Meara....
I read the latter right after reading 1984, and I liked 1984 better, though I understand they're two different books.
I read BNW right after 1984, or tried to. I found 1984 so depressing, I couldn't get more than about three pages into it before I had to give up and go read a Garfield collection. Still haven't picked it back up.
Tangentially - I did read a non-fiction book by Neil Postman called Amusing Ourselves to Death, about how TV is causing the destruction of society. In the introduction he talked about how everyone had been afraid of 1984 becomming a reality, when that was never really a danger - we'd seen fascism and its ilk, and were on guard now. What we were in serious danger of succumbing to was the willing blissful idiocy of BNW.
I didn't entirely agree with his premise, but found it to be an intruiging book anyway.
(I just recently reread Red Mars, and was left with the same impression -- the characters are believable and well-drawn, but they're not in charge.)
Yes! I still haven't finished Blue Mars, but the first two books are so sweeping and vast. The books have some great set-piece scenes, too - Green Mars features the fall of a space elevator cable.
I can't believe there's no one in here to squee with me over the antique KSM. 1893 people!!!
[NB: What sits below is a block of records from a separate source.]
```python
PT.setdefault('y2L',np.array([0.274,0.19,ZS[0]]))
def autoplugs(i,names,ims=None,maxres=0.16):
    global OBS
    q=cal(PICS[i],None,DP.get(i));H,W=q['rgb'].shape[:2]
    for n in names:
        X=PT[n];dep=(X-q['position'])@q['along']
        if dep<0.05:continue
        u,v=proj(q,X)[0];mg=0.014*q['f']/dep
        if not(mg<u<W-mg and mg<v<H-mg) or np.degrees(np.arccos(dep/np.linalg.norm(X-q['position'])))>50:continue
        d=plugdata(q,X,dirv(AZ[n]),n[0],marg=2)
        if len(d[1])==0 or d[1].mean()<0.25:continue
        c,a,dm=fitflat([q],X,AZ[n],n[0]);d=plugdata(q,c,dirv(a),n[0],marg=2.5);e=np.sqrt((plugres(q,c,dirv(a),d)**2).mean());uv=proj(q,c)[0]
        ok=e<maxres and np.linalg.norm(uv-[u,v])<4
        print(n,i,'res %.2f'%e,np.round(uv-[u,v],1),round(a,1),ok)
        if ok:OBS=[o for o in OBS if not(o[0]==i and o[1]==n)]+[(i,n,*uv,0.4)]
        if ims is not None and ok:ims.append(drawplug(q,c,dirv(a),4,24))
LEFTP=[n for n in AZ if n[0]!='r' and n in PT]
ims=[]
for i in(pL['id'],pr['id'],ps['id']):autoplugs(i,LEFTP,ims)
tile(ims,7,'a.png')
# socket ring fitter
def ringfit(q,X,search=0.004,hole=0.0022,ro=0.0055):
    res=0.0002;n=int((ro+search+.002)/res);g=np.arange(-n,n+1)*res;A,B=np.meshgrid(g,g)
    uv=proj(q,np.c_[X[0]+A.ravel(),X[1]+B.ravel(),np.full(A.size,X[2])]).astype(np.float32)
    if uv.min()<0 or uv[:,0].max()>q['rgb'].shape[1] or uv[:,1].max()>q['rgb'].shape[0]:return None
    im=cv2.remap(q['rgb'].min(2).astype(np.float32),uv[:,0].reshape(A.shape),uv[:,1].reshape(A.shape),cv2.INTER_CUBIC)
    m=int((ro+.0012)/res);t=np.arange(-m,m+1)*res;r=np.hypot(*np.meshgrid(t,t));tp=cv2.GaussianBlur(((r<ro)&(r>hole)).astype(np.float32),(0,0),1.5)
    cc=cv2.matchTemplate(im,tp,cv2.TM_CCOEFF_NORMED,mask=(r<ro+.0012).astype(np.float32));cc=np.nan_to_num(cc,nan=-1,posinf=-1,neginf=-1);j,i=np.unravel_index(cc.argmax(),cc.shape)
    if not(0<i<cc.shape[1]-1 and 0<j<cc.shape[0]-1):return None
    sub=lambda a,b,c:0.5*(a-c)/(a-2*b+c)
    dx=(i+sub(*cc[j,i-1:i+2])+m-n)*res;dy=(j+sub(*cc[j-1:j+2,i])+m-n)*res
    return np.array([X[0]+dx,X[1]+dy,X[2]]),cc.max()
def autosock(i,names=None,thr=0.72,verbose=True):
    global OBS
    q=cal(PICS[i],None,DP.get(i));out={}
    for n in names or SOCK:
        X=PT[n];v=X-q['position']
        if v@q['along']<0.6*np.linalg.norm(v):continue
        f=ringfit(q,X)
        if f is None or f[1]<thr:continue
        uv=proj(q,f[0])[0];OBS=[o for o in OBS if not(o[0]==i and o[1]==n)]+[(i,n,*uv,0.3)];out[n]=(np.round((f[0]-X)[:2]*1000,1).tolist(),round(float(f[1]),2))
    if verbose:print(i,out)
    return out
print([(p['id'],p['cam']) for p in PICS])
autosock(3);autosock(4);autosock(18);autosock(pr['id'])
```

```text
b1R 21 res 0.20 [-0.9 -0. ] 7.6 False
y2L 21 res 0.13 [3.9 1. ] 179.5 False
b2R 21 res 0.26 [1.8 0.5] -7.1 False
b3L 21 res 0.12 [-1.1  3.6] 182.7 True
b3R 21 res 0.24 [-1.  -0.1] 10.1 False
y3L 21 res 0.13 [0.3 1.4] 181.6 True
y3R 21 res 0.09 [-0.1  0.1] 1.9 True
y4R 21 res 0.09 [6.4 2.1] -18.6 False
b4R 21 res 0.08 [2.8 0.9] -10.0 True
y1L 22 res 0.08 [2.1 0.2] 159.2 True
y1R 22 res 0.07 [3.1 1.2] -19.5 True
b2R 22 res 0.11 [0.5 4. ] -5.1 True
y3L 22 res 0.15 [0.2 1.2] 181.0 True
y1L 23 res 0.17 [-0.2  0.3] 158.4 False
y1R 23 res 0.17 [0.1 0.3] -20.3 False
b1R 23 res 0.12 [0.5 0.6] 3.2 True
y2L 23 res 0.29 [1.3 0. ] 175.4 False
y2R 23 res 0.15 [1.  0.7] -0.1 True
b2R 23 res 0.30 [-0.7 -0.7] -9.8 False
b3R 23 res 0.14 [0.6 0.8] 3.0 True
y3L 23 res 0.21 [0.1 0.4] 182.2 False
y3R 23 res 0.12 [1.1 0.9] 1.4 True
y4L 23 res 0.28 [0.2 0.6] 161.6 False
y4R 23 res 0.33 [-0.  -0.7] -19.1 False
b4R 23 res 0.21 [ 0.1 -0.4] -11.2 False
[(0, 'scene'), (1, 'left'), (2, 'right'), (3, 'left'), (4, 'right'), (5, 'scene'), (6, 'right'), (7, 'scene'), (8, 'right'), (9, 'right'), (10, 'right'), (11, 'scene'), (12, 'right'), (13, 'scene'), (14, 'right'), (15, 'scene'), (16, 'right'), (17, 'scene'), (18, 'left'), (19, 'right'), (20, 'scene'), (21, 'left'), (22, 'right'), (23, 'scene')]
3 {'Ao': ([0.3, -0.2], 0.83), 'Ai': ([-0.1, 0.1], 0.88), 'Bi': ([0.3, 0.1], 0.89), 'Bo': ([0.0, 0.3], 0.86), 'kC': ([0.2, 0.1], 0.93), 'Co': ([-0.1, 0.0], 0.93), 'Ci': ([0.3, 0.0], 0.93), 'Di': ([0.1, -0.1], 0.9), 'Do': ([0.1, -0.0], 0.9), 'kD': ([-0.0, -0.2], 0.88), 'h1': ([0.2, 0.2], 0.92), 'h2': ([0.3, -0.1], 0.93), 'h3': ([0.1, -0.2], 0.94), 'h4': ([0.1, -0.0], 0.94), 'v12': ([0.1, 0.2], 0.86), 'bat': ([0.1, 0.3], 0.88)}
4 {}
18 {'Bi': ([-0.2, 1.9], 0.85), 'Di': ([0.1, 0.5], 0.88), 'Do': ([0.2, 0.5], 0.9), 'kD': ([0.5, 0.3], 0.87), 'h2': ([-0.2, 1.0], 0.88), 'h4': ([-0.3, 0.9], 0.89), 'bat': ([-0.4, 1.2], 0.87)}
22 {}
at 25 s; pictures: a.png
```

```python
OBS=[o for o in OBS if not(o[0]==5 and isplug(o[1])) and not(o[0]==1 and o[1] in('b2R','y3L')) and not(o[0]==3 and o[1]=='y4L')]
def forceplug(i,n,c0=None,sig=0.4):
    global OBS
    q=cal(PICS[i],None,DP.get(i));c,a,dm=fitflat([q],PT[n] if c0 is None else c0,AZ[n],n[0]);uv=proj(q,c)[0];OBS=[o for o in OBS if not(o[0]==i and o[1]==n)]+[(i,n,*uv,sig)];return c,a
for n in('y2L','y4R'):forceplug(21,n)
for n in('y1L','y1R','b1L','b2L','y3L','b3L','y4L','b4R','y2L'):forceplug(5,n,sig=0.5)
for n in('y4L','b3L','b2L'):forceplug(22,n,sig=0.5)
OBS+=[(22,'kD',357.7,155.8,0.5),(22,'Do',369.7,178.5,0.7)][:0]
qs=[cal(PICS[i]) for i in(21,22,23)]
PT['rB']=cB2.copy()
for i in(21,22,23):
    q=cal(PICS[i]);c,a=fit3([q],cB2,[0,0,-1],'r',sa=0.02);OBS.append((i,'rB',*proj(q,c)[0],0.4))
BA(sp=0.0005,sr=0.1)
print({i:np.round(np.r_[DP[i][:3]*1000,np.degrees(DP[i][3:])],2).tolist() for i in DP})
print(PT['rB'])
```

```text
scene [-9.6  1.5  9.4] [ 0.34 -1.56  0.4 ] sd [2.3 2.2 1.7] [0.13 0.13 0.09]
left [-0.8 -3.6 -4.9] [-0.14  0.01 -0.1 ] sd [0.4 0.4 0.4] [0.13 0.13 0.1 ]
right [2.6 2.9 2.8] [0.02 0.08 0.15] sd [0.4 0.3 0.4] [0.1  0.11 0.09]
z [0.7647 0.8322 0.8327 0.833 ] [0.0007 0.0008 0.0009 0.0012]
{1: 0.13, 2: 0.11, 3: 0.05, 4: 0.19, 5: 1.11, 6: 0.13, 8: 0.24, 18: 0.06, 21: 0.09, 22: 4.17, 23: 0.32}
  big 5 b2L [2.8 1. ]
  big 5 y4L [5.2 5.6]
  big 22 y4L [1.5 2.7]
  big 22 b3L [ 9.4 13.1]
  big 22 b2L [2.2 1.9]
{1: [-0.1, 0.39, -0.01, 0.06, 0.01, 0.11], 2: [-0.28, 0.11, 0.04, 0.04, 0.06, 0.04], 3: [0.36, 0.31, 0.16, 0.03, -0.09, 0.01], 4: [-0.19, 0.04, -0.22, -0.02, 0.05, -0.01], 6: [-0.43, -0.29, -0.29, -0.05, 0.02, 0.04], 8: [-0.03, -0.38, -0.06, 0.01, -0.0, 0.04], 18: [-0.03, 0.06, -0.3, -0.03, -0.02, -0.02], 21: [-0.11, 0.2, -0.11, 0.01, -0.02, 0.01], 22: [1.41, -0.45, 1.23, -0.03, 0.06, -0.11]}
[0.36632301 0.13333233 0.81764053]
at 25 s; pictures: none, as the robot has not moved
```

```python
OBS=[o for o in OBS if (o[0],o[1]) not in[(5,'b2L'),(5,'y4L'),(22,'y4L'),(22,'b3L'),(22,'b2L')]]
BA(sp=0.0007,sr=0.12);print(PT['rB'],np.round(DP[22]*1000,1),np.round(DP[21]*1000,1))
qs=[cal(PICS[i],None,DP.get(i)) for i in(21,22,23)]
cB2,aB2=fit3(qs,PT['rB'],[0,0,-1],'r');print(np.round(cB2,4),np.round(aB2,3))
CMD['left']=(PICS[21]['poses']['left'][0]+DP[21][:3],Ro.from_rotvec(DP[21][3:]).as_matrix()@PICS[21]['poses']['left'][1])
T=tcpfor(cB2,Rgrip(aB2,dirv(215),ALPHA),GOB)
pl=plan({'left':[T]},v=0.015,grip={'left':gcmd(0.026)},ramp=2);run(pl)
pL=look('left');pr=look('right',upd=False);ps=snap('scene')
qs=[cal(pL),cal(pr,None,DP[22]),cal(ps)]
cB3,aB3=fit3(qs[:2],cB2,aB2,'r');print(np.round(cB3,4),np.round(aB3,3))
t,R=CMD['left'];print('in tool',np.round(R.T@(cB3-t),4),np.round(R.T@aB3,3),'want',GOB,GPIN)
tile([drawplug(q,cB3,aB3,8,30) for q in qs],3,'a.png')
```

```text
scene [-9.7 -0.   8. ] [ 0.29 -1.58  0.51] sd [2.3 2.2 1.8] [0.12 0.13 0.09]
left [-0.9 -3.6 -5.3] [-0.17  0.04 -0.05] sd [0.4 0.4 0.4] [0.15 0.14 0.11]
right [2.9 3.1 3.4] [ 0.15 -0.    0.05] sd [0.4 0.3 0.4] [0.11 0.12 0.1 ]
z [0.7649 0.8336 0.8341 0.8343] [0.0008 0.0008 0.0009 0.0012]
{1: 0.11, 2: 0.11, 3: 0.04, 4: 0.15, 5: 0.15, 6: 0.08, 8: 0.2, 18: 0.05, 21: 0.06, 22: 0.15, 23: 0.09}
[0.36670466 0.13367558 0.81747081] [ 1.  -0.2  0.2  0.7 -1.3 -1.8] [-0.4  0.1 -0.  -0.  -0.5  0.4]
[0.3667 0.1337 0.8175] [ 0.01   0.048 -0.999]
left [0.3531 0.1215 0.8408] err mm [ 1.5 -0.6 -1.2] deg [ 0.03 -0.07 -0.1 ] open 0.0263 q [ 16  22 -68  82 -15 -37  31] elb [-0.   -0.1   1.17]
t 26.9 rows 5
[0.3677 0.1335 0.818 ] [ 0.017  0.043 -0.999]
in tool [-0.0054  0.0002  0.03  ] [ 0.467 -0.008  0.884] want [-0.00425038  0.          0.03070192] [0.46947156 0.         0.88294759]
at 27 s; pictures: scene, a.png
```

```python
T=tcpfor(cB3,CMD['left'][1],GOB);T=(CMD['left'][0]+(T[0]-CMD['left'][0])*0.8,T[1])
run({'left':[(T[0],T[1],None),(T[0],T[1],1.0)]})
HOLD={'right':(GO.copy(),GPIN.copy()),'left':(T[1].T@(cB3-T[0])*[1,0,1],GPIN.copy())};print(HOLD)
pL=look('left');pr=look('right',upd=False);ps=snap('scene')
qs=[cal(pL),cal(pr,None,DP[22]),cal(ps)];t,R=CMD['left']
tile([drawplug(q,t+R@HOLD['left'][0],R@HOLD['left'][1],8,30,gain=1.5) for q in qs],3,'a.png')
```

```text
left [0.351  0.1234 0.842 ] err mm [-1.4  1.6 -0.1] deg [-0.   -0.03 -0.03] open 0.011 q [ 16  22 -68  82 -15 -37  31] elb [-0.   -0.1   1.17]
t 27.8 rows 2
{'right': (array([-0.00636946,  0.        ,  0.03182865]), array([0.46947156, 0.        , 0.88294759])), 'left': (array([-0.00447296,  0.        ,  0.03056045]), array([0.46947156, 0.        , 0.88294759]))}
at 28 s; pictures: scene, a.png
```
I'll squee over it, Heather! SQUEEE!!! You should still post those scans.
(Sean (K), if you see this, this is what amused me about my compliment to you in GWW)
Now it all makes sense.
BTW- Whenever Sean is around, I have mentioned your Hamlet theory last night at the bar and several of the patrons would like to know where they sign up to make out with you.
t packs bags to move to Texas
I found 1984 so depressing, I couldn't get more than about three pages into it before I had to give up and go read a Garfield collection. Still haven't picked it back up.
Brave New World
is far less depressing, for the most part, and is much funnier. Until the last third or so, and the final image is quite the downer.
Brave New World is far less depressing, for the most part, and is much funnier. Until the last third or so, and the final image is quite the downer.
Oh yeah. Visualizing that last paragraph still gives me the chills.
World building, world painting -- Salman Rushdie does that for me, very well.
I need to read some Rushdie. I have no explanation for why I haven't except that I tend to get lost in bookstores.
Scanner is broken, but I just took a couple of pics. Lemme put them up.
1893 King Solomon's Mines
It may be an earlier edition- there's a dedication on the last page - (something Jones) from his S.S. teacher- 1893
The quote on the front says "May blessings be upon the head of Cadmus, the Phoenician, or whoever it was that invented books."- Thos Carlyle
The books have some great set-piece scenes, too - Green Mars features the fall of a space elevator cable.
Unless they rebuild it, that's in Red Mars. (I went to the Strand today looking for the other two, which I haven't read yet, but they weren't there. For a store with 8 miles of books, their sci-fi section is kind of sad. Lots of William Shatner books, and at least two copies of the LXG novelization, no Kim Stanley Robinson at all.)
I did find Singularity Sky, which I'd forgotten I was looking for, and Clouds End, which I picked up because people had been talking up Sean Stewart in this thread. Also a reprint of the 1903 Good Housekeeping Everyday Cookbook and a book called Cookoff! about competitive cooking.
Oooh, very pretty book, Heather.
Elizabeth Bishop is the motherfucking man (I'm fairly sure Jen will back me up on this)
Hells yes.
Then again, I'd back you up if you were walking backwards into a fire, because I dig you like that.
But I really do like Elizabeth Bishop quite a lot.
Speaking of poetry, I swear the recommendations list is coming up. Fair warning that it will be strongly skewed towards 20th century Americans and Canadians.
Two things:
On AMAZON, you can remove purchased gift books from affecting your recommendations. And I started getting good recommendations after I rated several books I own and marked all recs that I already owned as such.
I made an earlier post that linked to the Great Books Project of the Great Books Foundations and they list several different lists that have been compiled of "canon". I think Alice Walker - The Color Purple is on there, but I am not sure. If you google Great Books Foundation you can find all the info.
And when people say they think something already is canon, are they referring to an actual list like that or somthing more abstract?